Saturday, September 16, 2017

The Fact Of A Body by Alexandria Marzano-Lesnevich

The facts are grim and undeniable.  In the first week of February, 1992, in the rural town of Iowa, Louisiana, Jeremy Guillory, six, goes next door to see if his buddy can come out and play.  The man who comes to the door, Ricky Langley, tells Jeremy that his buddy is gone but will be back soon.  Does he want to come in and wait?  Jeremy knows Ricky who rents a room from his buddy's parents and who has babysat for him and the couple's children so he goes in.

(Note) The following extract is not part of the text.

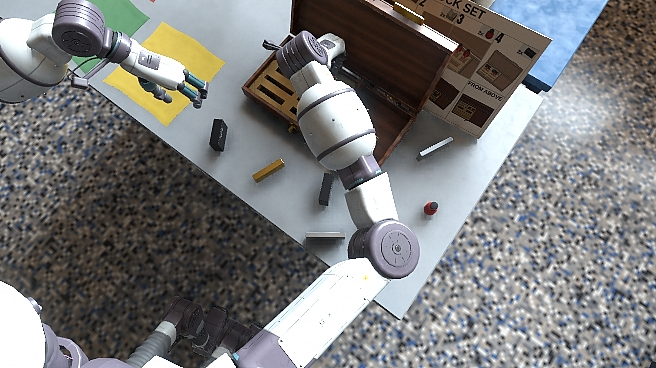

Later that day his mother, Lorilei, goes out and calls Jeremy to come in for supper.  He doesn't respond, so she goes next door.  Ricky comes to the door and tells her he hasn't seen Jeremy.  She goes to her brother's house close by but they haven't seen Jeremy either so they call the police.  A massive search ensues, lasting for three days.  But the search will find nothing because Ricky Langley killed Jeremy in the first minutes after he entered the house.  He stored his body in his bedroom closet, wrapped in blankets and a garbage bag.

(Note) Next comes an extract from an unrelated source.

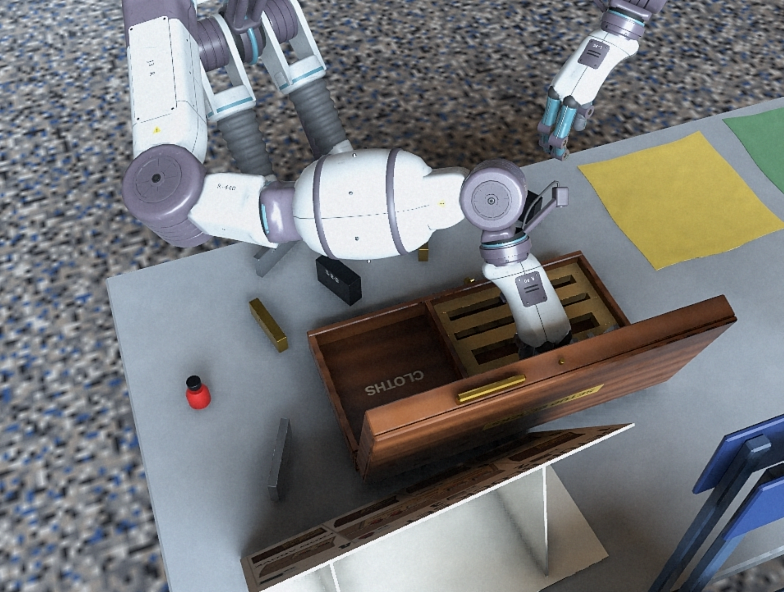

Years later, Alexandria Marzano-Lesnevich comes to Louisiana as an intern at a firm that handles Death Row appeals.  The case she is given to help with is that of Ricky Langley who was sentenced to death at his trial for the murder of Jeremy Guillory.  Although she has spent her life opposing the death penalty, she is amazed to find that her overwhelming response is to agree with the verdict and wish for the death penalty to be applied.  What causes this emotion which seems to contradict her core beliefs?

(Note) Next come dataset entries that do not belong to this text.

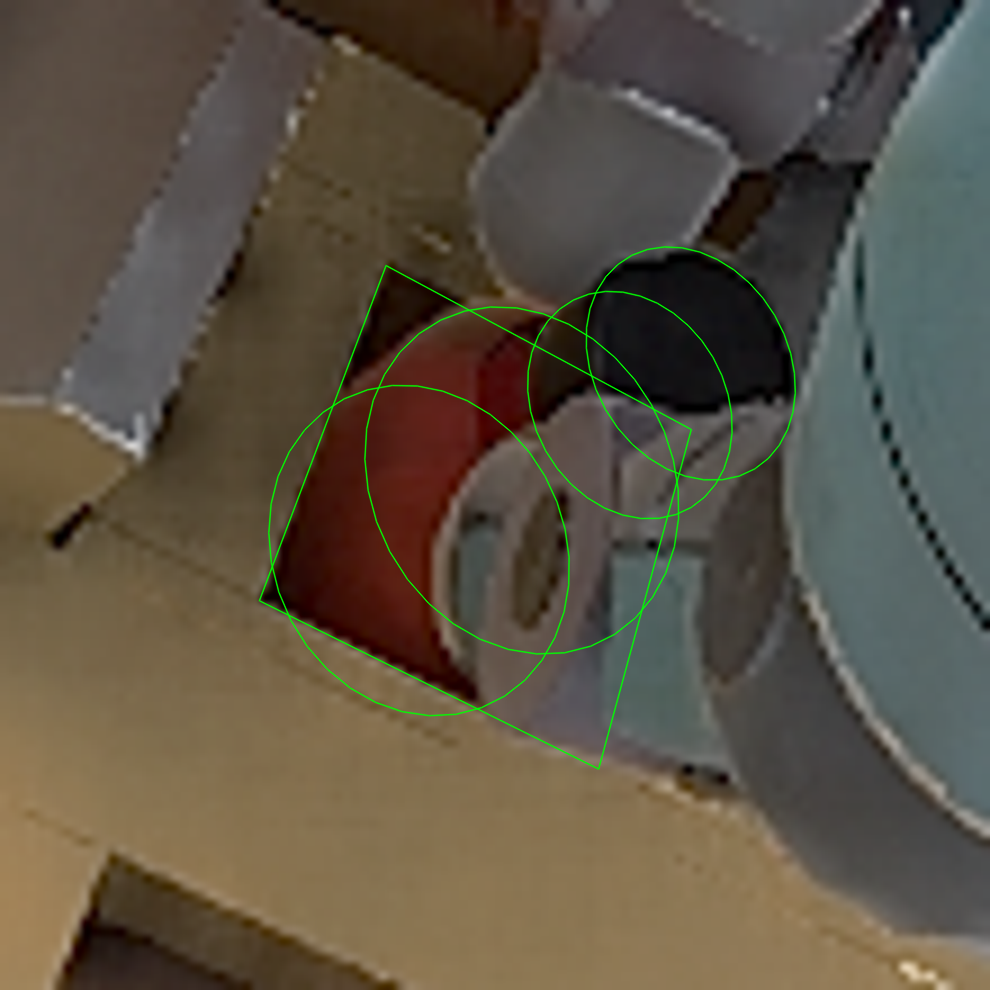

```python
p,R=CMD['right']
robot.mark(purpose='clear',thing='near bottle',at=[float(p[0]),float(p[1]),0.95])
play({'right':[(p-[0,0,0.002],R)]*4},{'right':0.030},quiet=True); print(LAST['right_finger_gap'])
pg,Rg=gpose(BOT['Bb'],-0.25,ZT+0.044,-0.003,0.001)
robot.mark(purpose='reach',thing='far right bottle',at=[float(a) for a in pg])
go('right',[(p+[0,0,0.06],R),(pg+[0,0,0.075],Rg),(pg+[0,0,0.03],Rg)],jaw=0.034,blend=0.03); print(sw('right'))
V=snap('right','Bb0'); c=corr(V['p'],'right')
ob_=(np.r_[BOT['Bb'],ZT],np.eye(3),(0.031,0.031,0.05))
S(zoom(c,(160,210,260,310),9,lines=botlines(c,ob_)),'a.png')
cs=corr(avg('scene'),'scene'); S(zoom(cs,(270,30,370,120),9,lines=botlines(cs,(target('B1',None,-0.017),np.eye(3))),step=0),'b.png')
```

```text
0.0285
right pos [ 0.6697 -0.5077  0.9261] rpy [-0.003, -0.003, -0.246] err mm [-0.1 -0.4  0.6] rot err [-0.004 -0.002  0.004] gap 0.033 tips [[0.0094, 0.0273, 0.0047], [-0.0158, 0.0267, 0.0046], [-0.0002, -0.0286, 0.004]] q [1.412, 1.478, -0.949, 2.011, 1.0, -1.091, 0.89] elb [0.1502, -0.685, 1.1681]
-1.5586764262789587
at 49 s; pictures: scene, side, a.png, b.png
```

The author then delves into the backstory of both Ricky and her own family.  The central truth of her childhood is that she was molested for several years by her maternal grandfather, abuse that her family denied and shoved away.  That denial shaped her childhood and made her determined to find another life that the one she had led to that point.  She was also traumatized when she found out that she wasn't a twin, but a triplet with one sibling that didn't survive for long and wasn't mentioned in the family.  Ricky's childhood started with a family tragedy; a car wreck that killed two of his siblings and put his mother in the hospital for months in a full body cast.  On a home visit, she is somehow impregnated and that was Ricky.  No one believed it was possible so his mother continued to receive massive amounts of medicine and painkillers.  The doctors wanted to terminate the pregnancy when it was finally discovered as they thought there was a high chance of birth defects but the parents refused and Ricky was born.  Was this the reason that he started molesting children when he was nine or ten?  No one will ever know.  Ricky was always a strange child who didn't have friends and was the odd one out in the family dynamic.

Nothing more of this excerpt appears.